The 3,300-year-old find is highly surprising considering the vast number of visitors and researchers that have descended into the boy-pharaoh's tomb since British explorer Howard Carter discovered and broke into the treasure-packed burial place in the early 1920s.
Dr. Zahi Hawass, a world-famous Egyptologist who heads Egypt's Supreme Council of Antiquities, said his team of archaeologists had discovered baskets containing "large quantities of well-preserved doum [palm] fruits," and twenty pear-shaped vases bearing Tutankhamun's official seal.
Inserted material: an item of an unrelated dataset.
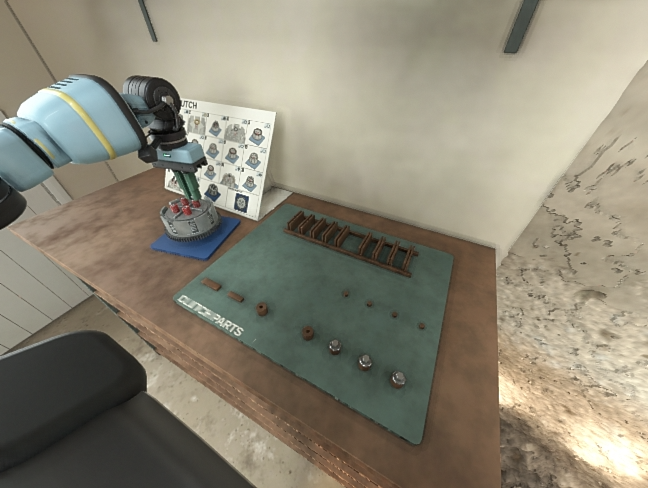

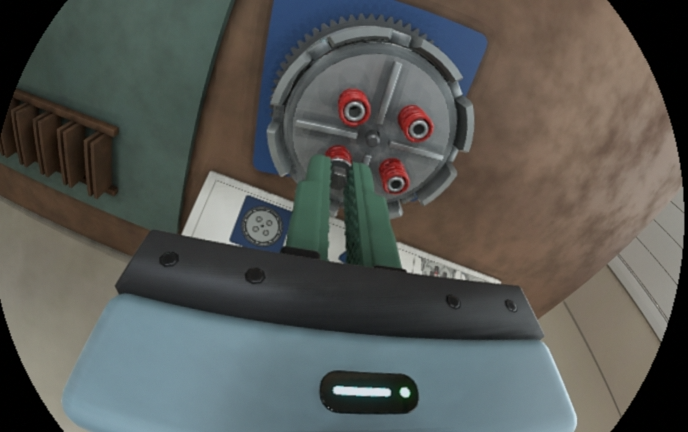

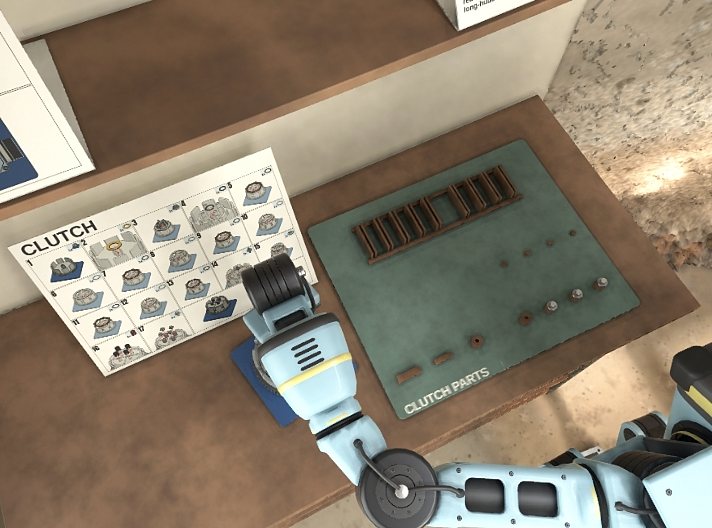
The discovery is the second major find in three months for Hawass, who announced in June he had identified the mummy of Hatshepsut, Egypt's best-known female pharaoh and an ancestor of Tutankhamun.
Hawass's team reportedly found the provisions, intended to accompany Tutankhamun into the afterlife, in a treasure chamber next to the room where the king's elaborate, multi-layered coffin was discovered. It remains unclear whether Howard Carter saw the items, but they are not listed in his reports on the tomb.
Despite his short, relatively unimportant reign and early death, Tutankhamun shot to international fame after Carter's discovery, due to the hundreds of perfectly preserved luxury items discovered in his tomb in the Valley of the Kings, in a desert near modern-day Luxor.
As Tutankhamun's reign marked the end of the 'heretic' Armana period of Pharaonic Egypt when the traditional gods were rejected and the people were ordered to worship the god Aten via his intermediary the pharaoh, many items belonging to his 18th-Dynasty predecessors were bundled into his tomb, to seal the end of the era.
Concealed deep under the sand and forgotten, the burial place was left untouched for over three millennia, while many of the more illustrious Egyptian kings had their tombs looted from antiquity onwards. Tutankhamun's solid-gold funerary mask remains one of the most widely recognized symbols of ancient Egypt.
The boy-king's tomb, visited by thousands every year, is now largely empty, the contents having been moved to the Cairo Museum. However, his body - cut into pieces by Carter's team to recover the precious stones and amulets stuck to the mummy - remains in the tomb, in its inner sarcophagus.